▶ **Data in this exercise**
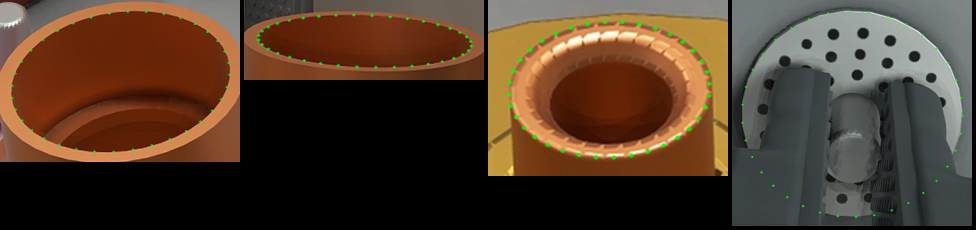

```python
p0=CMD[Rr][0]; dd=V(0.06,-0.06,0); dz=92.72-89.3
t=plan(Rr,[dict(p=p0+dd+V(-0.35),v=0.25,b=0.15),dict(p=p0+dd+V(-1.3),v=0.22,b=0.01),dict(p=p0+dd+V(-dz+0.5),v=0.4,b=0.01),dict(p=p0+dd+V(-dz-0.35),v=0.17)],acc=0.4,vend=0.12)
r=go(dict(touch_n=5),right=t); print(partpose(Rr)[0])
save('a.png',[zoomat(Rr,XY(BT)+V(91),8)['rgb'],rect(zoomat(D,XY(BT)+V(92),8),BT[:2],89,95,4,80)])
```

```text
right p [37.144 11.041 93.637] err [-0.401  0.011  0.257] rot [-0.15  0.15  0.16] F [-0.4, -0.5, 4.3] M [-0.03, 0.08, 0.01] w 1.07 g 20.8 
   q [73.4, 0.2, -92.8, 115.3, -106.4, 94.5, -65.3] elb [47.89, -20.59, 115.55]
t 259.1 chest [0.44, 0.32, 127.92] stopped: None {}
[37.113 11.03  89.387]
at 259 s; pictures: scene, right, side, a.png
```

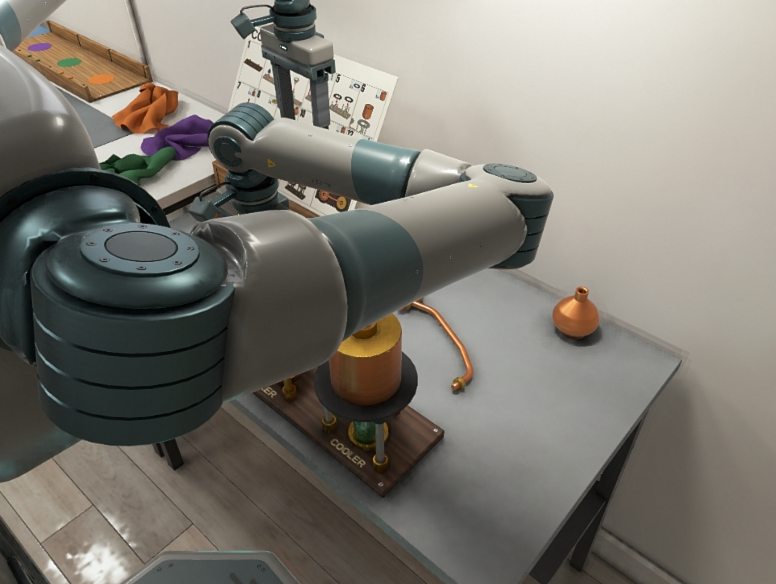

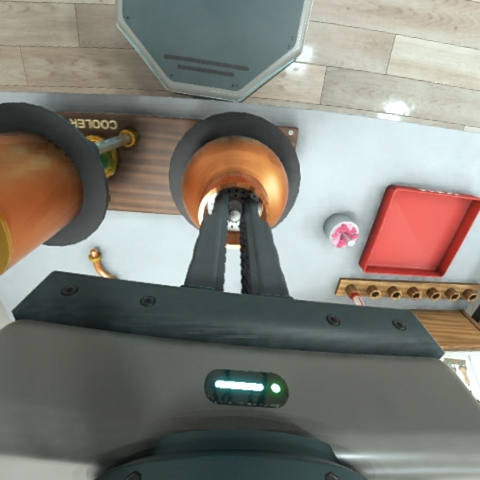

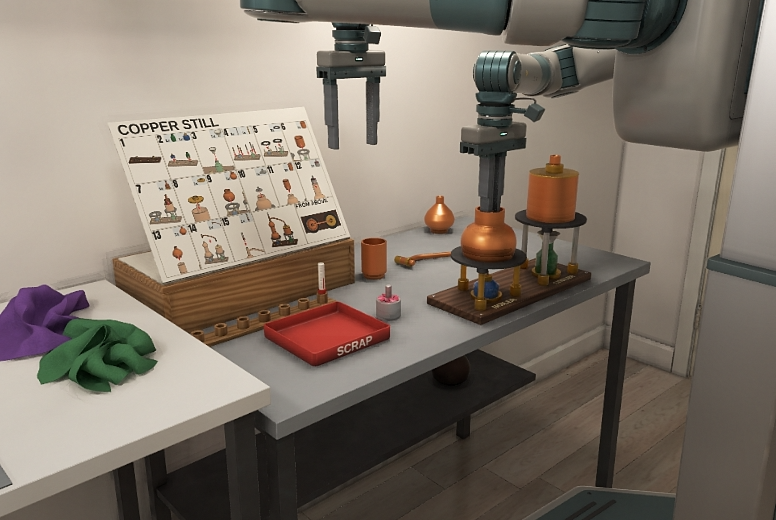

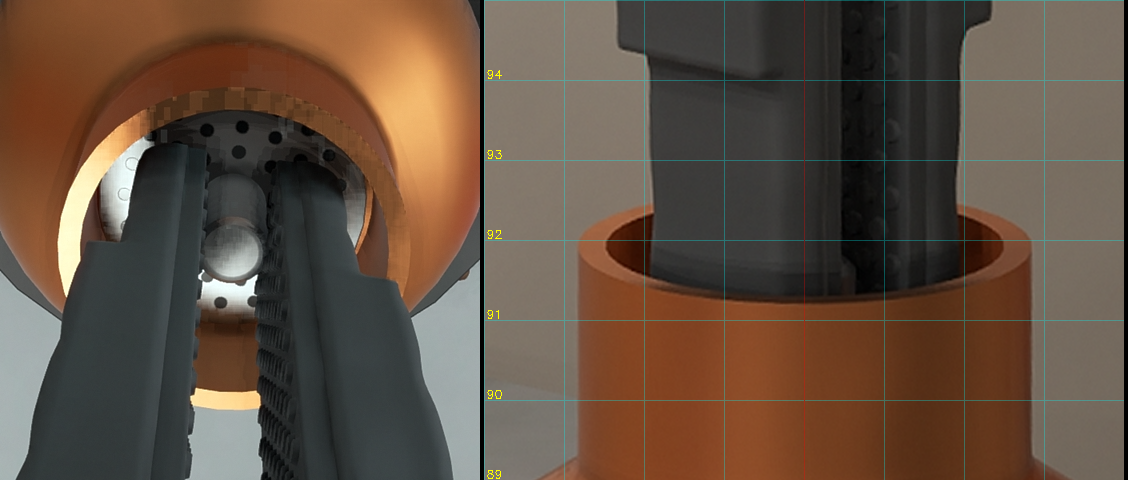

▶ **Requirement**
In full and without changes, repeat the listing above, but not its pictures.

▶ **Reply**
```python
p0=CMD[Rr][0]; dd=V(0.06,-0.06,0); dz=92.72-89.3
t=plan(Rr,[dict(p=p0+dd+V(-0.35),v=0.25,b=0.15),dict(p=p0+dd+V(-1.3),v=0.22,b=0.01),dict(p=p0+dd+V(-dz+0.5),v=0.4,b=0.01),dict(p=p0+dd+V(-dz-0.35),v=0.17)],acc=0.4,vend=0.12)
r=go(dict(touch_n=5),right=t); print(partpose(Rr)[0])
save('a.png',[zoomat(Rr,XY(BT)+V(91),8)['rgb'],rect(zoomat(D,XY(BT)+V(92),8),BT[:2],89,95,4,80)])
```

```text
right p [37.144 11.041 93.637] err [-0.401  0.011  0.257] rot [-0.15  0.15  0.16] F [-0.4, -0.5, 4.3] M [-0.03, 0.08, 0.01] w 1.07 g 20.8 
   q [73.4, 0.2, -92.8, 115.3, -106.4, 94.5, -65.3] elb [47.89, -20.59, 115.55]
t 259.1 chest [0.44, 0.32, 127.92] stopped: None {}
[37.113 11.03  89.387]
at 259 s; pictures: scene, right, side, a.png
```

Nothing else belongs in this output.